All over the world, indigenous peoples have adapted their lifestyles to local environmental conditions. The structures they build are the product of both a builder's reliance on and knowledge of local resources. They use that which is readily available for building materials, and their architectural designs are the product of the function they serve and the environment in which they live. For example, the Navajo use adobe blocks made of clay, which offer superior insulation and waterproofing properties, to construct their homes in the southwestern deserts.

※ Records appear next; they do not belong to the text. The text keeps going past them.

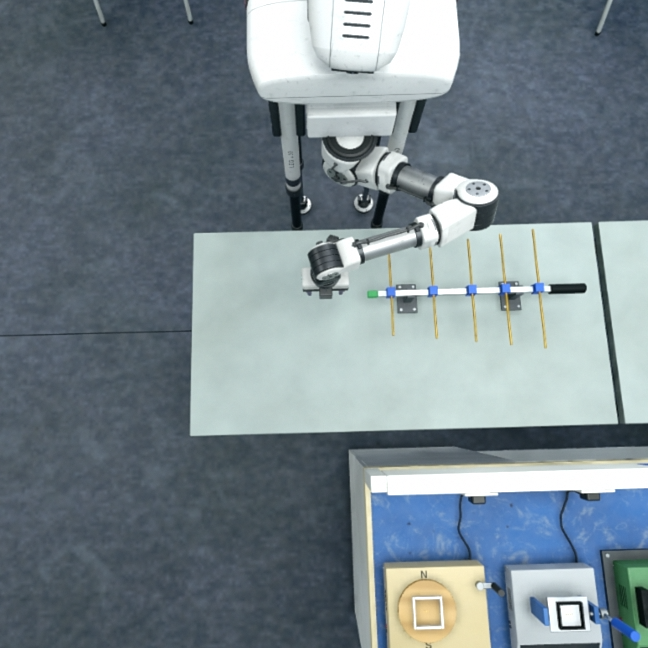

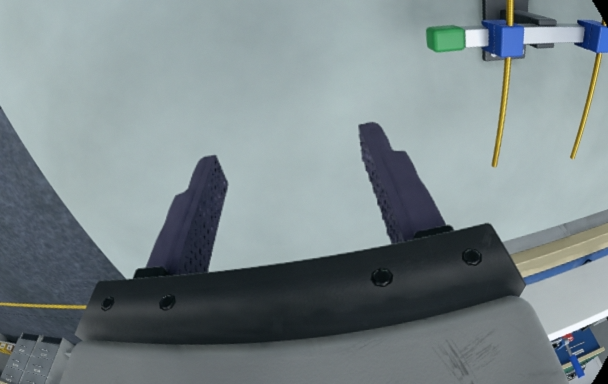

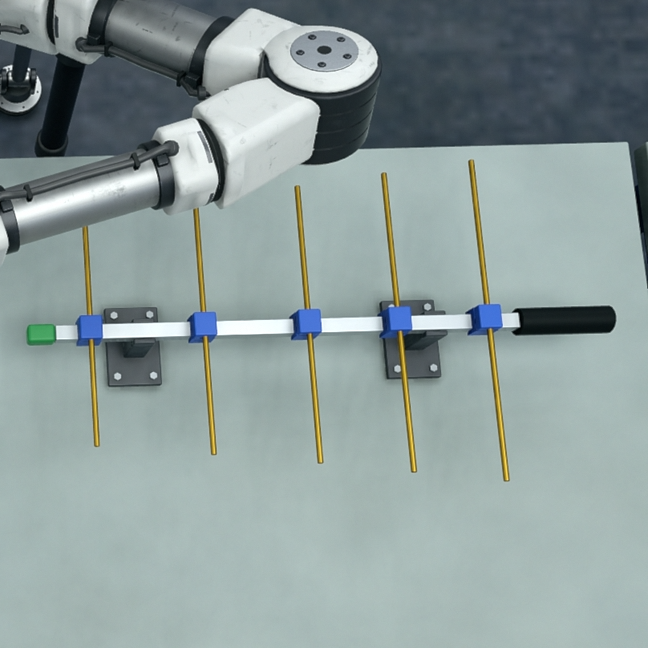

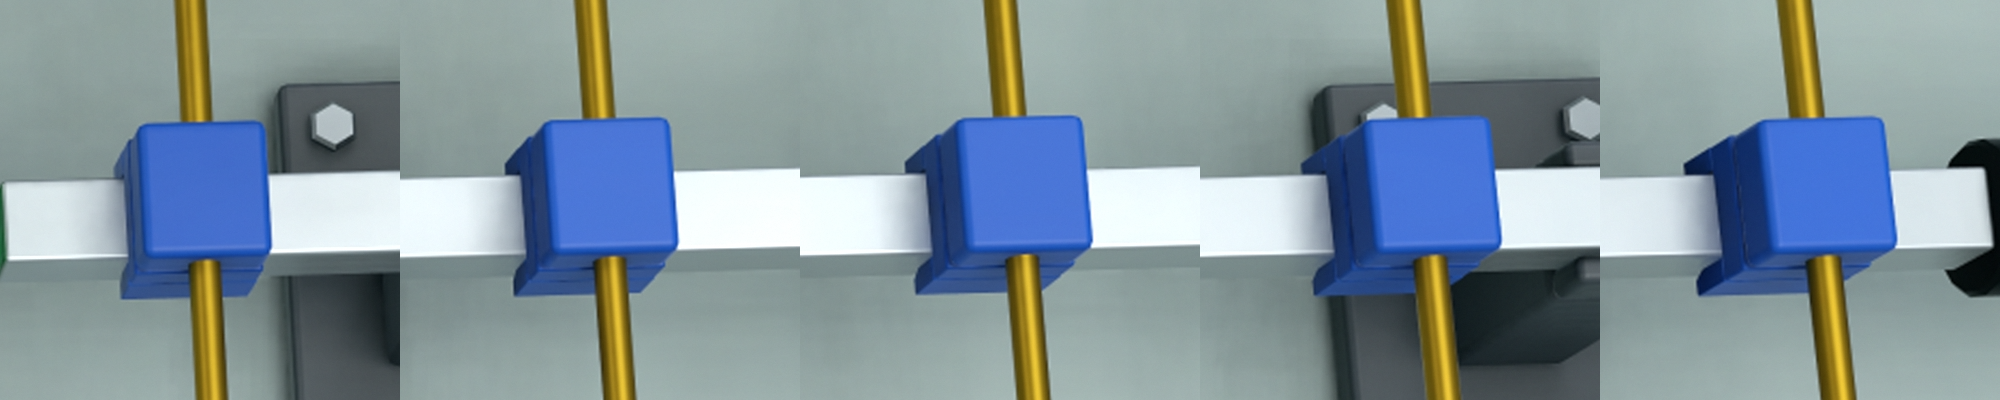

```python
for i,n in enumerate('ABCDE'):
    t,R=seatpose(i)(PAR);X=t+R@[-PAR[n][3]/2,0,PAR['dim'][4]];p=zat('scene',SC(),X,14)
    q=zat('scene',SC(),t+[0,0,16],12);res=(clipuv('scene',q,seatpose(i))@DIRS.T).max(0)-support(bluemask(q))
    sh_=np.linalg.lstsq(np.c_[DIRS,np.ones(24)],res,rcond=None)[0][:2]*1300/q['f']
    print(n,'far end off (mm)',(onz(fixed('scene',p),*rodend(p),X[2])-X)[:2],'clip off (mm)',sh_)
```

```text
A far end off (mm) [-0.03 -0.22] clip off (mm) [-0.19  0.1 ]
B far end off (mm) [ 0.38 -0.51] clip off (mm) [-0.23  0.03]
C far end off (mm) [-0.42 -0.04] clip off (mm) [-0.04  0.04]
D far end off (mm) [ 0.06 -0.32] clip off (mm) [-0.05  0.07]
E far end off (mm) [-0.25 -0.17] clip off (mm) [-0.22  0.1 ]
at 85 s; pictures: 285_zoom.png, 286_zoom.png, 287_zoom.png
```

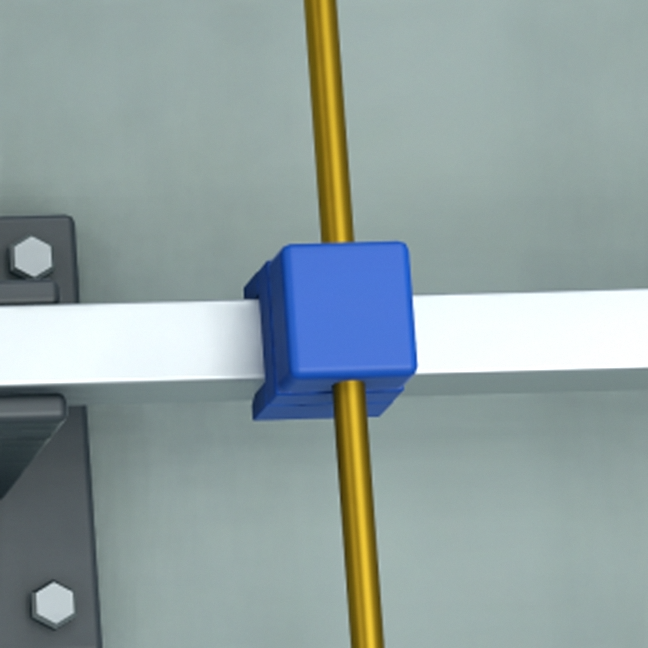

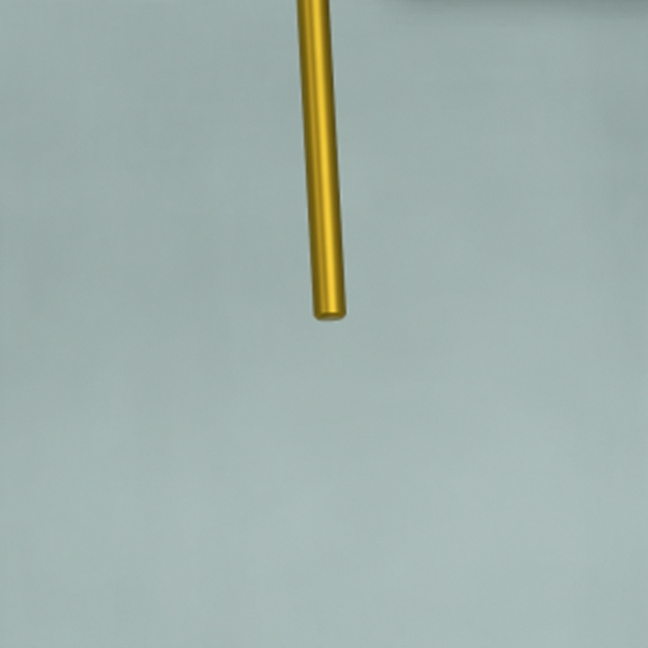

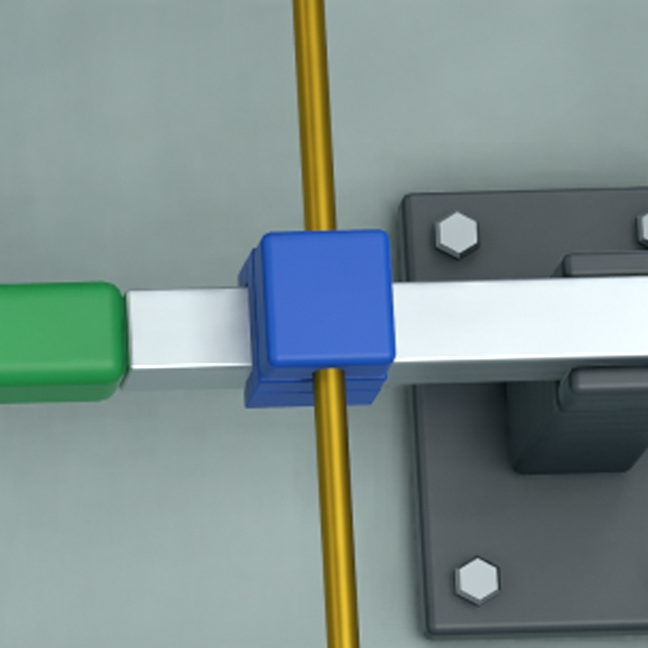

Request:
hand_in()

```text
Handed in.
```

The igloo, derived from the Inuit word igdlu, meaning "house," was a Canadian Inuit adaptation. In sub-zero winters, Arctic people could not rely on their caribou- and seal-skin tents. Whether a hunter needed a temporary overnight shelter, or a family needed a semi-permanent dwelling, they made use of the most readily available resource—snow. The best snow for building an igloo had been blown by wind and compacted, allowing ice crystals to interlock. The only building tool required was a knife about a foot long, made of caribou antler or ivory. Using an ingenious and time-honored technique, whereby blocks were laid down row upon row, in tighter and tighter circles, a livable igloo could be built in only a few hours.
An igloo derived its strength to withstand whipping winds and potential polar bear attacks from an inherently strong shape: the dome. As an igloo settled in the snow, it compressed slightly and became stronger. The shape also served to trap warm air generated by body heat or a cooking fire. A small opening at the top allowed some of the heat and smoke to escape.
Because of snow's excellent insulating properties, the temperature inside an igloo could reach about 65°F warmer than the outside air. The igloo actually benefited from some melting, because when melted snow refroze, it formed a thin, hard shell. Moreover, the tiny snow-filled spaces between the blocks also froze, binding the structure more tightly together.